И оттого, что он разозлился, я, наоборот, как-то сразу успокоился и сказал ему уважительно:
— Глеб Георгиевич, ну что ты на самом деле… Мы ж с тобой одну работу работаем, просто я хочу, чтобы возмездие действительно законное было, — как говорится, без сучка-задоринки. Ты же лично против Груздева ничего не имеешь, верно? Но уверился, что он преступник, и теперь отступать не хочешь…
— А почему это я должен отступать? — рассердился Жеглов.
— А потому, что факты. Вот ты послушай меня спокойно, без сердца. Я после разговора с Груздевым думал много… плюс все делишки Фокса этого растреклятого. Понимаешь, ведь между ними ничего не может быть общего, не могу я себе представить, чтобы такие разные люди могли промеж себя сговориться как- либо…
— Ты еще много чего не можешь представить, — вставил Жеглов.
— Не заедайся, Глеб, — попросил я его. — Лучше слушай. Соболевская мне малость глаза приоткрыла. Мы с тобой все время считали, что Груздев, в крайнем случае, мог навести Фокса на Ларису, так? Оказывается, Фокс и без Груздева ее знал и у них были отношения. Серьезные, ну, со стороны Ларисы, стало быть…
Глеб закурил, сильно затянулся, так что щеки впали, сказал:
— Ну-ну, продолжай, психолог…
Я на это не обратил внимания, мне важно было ему все разъяснить, чтобы он, как и я, уразумел расстановку сил.
— Когда я про второй матч узнал, у меня в башке будто осветилось. Ты сам посмотри, все ведь как нарочно складывается: патрон нестандартный, палец на бутылке не его, след на шоколаде чужой. И что в четыре был, а не в семь, вполне возможно. А если в четыре, а не около семи, то остается одна- единственная улика — пистолет…
Глеб снова затянулся и процедил:
— Одна эта улика сто тысяч других перевесит…
— Ага. Вот я и понял, что точно так же может думать Фокс. Поэтому я поехал в Лосинку и расспросил обеих женщин о том, что было двадцатого и двадцать первого октября — подробно, по минутам…
Глеб даже со стула поднялся:
— И что?..
— Утром двадцать первого, часов в одиннадцать, пришел проверять паровое отопление перед зимой слесарь-водопроводчик. Крутился по дому минут двадцать.

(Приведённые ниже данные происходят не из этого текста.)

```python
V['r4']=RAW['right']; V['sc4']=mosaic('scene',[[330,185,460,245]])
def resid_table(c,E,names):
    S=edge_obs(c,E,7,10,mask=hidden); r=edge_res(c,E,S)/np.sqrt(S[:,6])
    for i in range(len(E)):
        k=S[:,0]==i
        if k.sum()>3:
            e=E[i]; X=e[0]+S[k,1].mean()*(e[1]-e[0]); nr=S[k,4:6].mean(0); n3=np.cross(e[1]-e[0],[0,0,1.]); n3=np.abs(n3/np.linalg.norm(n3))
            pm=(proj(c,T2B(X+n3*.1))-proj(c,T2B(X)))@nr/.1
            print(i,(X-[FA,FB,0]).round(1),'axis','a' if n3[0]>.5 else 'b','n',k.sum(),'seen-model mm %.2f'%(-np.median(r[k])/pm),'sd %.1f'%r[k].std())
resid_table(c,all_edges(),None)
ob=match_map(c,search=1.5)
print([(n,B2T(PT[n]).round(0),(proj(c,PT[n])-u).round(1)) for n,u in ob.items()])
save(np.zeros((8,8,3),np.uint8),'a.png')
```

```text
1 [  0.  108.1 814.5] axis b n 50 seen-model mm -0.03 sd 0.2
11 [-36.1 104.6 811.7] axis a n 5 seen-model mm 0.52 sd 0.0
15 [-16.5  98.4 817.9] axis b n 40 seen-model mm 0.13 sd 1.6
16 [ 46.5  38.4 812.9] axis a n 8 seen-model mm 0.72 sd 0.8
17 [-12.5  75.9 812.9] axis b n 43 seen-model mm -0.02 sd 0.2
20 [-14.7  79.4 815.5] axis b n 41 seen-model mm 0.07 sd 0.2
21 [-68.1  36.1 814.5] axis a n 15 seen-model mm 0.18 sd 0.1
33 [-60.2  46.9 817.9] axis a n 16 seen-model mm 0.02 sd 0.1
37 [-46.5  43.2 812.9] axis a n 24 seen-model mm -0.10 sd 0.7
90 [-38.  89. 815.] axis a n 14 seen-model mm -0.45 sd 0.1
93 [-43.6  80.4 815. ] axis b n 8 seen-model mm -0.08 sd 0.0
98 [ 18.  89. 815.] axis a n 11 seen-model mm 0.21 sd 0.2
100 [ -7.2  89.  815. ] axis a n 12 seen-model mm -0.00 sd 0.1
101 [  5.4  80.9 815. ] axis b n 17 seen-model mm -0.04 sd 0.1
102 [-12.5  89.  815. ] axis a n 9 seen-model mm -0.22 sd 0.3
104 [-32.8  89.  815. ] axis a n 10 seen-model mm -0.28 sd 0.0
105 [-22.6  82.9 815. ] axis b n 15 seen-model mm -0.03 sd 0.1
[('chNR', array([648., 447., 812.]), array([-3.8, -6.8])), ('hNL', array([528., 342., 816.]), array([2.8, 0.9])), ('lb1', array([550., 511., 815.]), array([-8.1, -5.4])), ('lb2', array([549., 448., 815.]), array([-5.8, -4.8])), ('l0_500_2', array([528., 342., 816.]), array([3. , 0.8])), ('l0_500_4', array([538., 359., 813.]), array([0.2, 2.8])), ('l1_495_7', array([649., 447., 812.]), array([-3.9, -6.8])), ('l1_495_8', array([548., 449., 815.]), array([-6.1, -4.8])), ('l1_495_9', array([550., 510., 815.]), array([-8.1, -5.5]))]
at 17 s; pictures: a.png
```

Высокий, черный, красивый, под плащом — военная одежда. В хозконторе поселка водопроводчик с такими приметами не значится… — Я с торжеством посмотрел на Глеба: — Вопросы есть, товарищ начальник?
Жеглов в мою сторону даже не высморкался. Нещадно скрипя блестящими сапогами, принялся ходить по кабинету из угла в угол, долго ходил, потом остановился у окна, снова долго там рассматривал что-то, ему одному интересное. Не поворачиваясь ко мне, сказал:
— Жена Груздева, чтобы мужа выручить, под любой присягой покажет, что это ты пистолет подбросил. Или расскажет, о чем говорили отец Варлаам с Гришкой-самозванцем в корчме на литовской границе. Квартирохозяйку тоже можно заинтересовать. Или запугать. Это не свидетели.
Опять вся моя работа к чертовой бабушке! Беготня, все волнения мои — коту под хвост. Я аж задохнулся от злости, но спросил все-таки негромко:
— А кто же свидетели?
По-прежнему глядя в окно, Жеглов кинул:
— Фокс. Вот единственный и неповторимый свидетель. Для всех, как говорится, времен и народов. Возьмем его, тогда…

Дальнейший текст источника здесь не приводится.